Ramon Pannikar, il grande teologo con cui ho avuto l’onore e il piacere di studiare e fare diverse conferenze, diceva che tutti coloro che si trovano sotto le leggi del medesimo cammino spirituale sono insieme da sempre, uniti da un filo d’oro, insieme dall’origine del tempo. Quindi pensate al karma, a quanto siano complesse le relazioni. Si fa presto a dire “La relazione con mio marito non funziona”, “La relazione con mio figlio è difficile”. Hai osservato quella relazione in tutta la sua complessità? Per farlo ci vuole una mente potenziata e non una mente ordinaria. La mente che l’uomo utilizza normalmente è la ratio, la parte più maschile e analitica della mente, la logica. La logica però non è in grado di comprendere la complessità del reale, proprio perché analitica, non sintetica. Ci vuole un altro strumento mentale, che gli antichi chiamavano il logos, quella parte della mente capace di dialogare con l’invisibile. Quando è l’uomo a parlare con l’invisibile si chiama preghiera, quando è il divino a parlare con te si chiama meditazione. Questo dialogo con il Divino è logos, un’abilità della mente che gli individui hanno dimenticato in questa società senza equilibrio, patricentrica, dove prevale la parte maschile della mente, cioè la logica, la ratio. Lo si perderà se non si fa qualcosa per recuperare questa abilità, un cammino spirituale per recuperare il logos.

Quindi abbiamo bisogno di una mente potenziata per comprendere la complessità delle relazioni. Sri Aurobindo la chiamava “Overmind”, Hillman la chiamava “Il pensiero del cuore”. A me piace definirla “mente poetica”, perché innanzitutto ricorda la poiesi, la creazione dell’anima che unita al Divino manifesta tutte le immagini dell’esistenza. Poi mi ricorda anche la poesia della natura, l’esperienza estetica, la bellezza, che poi alla fine è quella che ci salva, anche nelle nostre relazioni.

Abbiamo bisogno di questa mente poetica per comprendere, come dico nel libro Kintsugi, come abbracciare la complessità del reale e la complessità delle nostre relazioni.

Quando sposi un marito non sposi solo lui ma tutti i suoi antenati e quindi sposi la storia, le possiiblità che magari non sono tutte espresse nel marito, ma che sono comunque presenti nella storia e nella tua relazione con i figli. Perché nei figli ci sono anche i geni del marito e quindi anche tutti gli antenati dell’uomo con cui hai concepito i tuoi figli. Quando guardi tuo marito con la mente logica, con la ratio, puoi vedere solo l’individuo.

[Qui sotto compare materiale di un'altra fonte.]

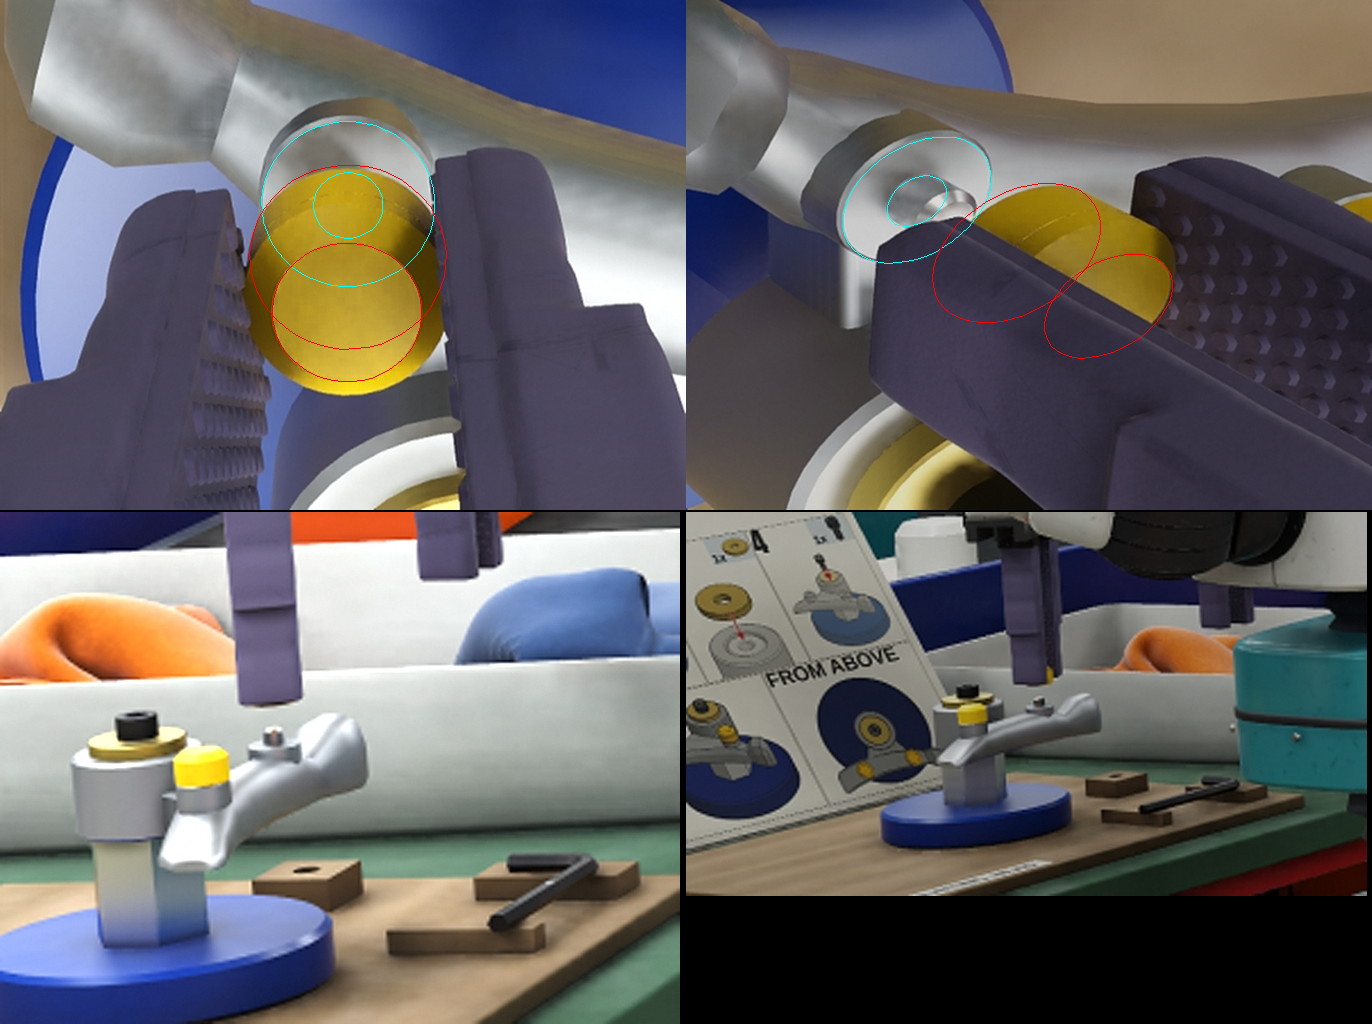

Ma se lo guardi con il logos, con la mente poetica, sei capace di dialogare con l’invisibile e quindi con tutti gli spiriti che sono insieme a tuo marito, tutti i suoi antenati.

Più restringi la tua visione all’altro, più ti apparirà incapace, indegno, sbagliato. Più intensifichi l’ansia più si restringe la visione dell’altro. Pensate anche agli avvocati, a cui ci si rivolge per via di una lite fra marito e moglie, genitori e figli. L’avvocato finge di fare gli interessi del suo assistito. Quante situazioni ci sono così nel mondo, specialmente oggi. Siamo nell’epoca del Kali Yuga, l’epoca della violenza, dei litigi, per cui le persone entrano in queste dinamiche di conflitto, che stimolano il sistema nervoso a produrre determinate sostanze nell’organismo di cui si diventa dipendenti. E così si continua a litigare, perché si è creata una dipendenza biochimica e fisica alla lite. Bisogna far girare la ruota nell’altro senso.

Quando inizi a diminuire l’ansia, quando prendi l’altro e lo abbracci, ritiri la proiezione, riassorbi il reale, riconosci l’altro come una tua manifestazione, uno specchio. Ecco ciò che io sono, ecco ciò che io sono. Sono lo specchio di ciò che sei, di ciò che hai dentro e che non riuscivi in nessun modo a riconoscere in te stesso, per cui hai dovuto proiettarlo all’esterno di te per vederlo.

Come possiamo spezzare questo circolo vizioso, far girare l’energia in senso opposto?
Dobbiamo risvegliare quella parte della mente che nei più è sopita. Dobbiamo risvegliare la capacità di dialogare con l’invisibile, la capacità di pregare e di meditare.